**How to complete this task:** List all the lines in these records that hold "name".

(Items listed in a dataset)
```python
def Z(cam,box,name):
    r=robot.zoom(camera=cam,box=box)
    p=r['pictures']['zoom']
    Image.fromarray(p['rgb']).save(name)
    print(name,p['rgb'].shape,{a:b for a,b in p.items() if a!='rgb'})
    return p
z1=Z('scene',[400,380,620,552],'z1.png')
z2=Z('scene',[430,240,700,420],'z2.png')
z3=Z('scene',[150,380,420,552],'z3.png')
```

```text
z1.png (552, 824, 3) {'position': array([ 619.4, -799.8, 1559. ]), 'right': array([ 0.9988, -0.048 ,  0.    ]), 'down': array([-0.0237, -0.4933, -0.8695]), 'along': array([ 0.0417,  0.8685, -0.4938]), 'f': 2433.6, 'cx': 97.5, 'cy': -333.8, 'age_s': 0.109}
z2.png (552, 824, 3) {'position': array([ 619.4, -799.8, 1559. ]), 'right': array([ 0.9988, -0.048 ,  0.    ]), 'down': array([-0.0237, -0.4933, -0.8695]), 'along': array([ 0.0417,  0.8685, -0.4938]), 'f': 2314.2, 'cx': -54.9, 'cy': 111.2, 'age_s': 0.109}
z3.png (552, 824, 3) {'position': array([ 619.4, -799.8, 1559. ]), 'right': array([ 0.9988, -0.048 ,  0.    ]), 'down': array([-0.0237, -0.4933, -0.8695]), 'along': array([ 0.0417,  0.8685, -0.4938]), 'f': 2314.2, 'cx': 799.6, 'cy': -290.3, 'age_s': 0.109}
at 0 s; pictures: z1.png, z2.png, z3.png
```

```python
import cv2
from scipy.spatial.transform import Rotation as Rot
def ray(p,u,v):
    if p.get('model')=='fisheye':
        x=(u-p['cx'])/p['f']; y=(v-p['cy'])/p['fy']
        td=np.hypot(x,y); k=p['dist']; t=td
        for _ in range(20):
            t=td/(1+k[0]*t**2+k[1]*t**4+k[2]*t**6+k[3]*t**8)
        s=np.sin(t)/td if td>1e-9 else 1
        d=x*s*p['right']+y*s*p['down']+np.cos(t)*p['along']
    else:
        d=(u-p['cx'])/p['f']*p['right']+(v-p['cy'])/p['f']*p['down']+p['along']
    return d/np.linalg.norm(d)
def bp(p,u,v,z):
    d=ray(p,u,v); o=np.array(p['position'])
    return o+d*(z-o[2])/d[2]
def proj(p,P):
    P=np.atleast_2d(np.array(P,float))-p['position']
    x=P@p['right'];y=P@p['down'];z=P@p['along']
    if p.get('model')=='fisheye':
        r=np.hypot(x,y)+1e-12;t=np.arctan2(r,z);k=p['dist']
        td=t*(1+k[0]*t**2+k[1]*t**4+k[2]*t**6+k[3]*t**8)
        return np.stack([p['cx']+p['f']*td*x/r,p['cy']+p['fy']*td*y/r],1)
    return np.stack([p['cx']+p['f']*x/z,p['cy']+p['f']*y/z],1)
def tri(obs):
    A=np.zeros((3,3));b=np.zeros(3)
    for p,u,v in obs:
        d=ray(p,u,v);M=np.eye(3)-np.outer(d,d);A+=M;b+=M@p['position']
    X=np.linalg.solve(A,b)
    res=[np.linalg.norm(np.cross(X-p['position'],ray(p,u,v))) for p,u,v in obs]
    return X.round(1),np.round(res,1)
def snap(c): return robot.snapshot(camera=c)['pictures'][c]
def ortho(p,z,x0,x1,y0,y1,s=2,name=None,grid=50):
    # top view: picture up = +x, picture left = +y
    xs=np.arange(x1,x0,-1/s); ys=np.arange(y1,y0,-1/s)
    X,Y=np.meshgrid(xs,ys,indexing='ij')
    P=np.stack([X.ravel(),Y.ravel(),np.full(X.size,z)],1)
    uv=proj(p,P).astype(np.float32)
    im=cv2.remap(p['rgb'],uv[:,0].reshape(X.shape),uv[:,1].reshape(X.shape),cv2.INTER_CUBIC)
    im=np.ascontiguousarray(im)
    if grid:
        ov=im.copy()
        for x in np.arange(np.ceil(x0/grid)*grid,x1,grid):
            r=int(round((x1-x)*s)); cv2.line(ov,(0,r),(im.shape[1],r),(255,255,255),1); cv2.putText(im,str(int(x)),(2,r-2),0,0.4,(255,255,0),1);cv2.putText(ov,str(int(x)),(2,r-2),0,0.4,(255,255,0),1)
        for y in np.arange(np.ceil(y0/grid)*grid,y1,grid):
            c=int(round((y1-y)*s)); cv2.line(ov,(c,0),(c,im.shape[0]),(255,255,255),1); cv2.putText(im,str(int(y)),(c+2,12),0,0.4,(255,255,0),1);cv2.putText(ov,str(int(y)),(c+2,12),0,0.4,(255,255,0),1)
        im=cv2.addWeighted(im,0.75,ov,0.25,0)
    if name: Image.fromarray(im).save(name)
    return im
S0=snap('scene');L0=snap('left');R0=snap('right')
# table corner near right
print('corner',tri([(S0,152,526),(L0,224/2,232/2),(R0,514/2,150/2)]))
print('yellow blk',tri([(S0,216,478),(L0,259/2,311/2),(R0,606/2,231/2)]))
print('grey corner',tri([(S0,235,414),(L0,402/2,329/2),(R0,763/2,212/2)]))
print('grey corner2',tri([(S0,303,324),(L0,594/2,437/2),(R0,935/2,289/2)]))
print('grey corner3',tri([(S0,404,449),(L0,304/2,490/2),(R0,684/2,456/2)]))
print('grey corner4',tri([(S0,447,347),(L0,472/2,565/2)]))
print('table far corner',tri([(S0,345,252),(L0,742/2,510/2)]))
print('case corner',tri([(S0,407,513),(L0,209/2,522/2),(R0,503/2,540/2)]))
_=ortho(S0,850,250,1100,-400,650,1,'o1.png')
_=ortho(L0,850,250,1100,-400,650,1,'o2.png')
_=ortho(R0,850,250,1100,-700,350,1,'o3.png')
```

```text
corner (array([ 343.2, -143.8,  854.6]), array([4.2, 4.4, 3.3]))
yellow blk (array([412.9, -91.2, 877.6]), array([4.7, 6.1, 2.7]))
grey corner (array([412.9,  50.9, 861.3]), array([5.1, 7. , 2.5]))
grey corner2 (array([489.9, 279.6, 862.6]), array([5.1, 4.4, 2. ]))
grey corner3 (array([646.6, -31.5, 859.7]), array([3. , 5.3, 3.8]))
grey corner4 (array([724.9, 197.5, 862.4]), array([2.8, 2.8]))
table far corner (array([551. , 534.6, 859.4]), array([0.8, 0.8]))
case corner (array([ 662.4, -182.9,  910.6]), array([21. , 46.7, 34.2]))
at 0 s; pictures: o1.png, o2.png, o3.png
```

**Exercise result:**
def Z(cam,box,name):
    Image.fromarray(p['rgb']).save(name)
    print(name,p['rgb'].shape,{a:b for a,b in p.items() if a!='rgb'})
def ortho(p,z,x0,x1,y0,y1,s=2,name=None,grid=50):
    if name: Image.fromarray(im).save(name)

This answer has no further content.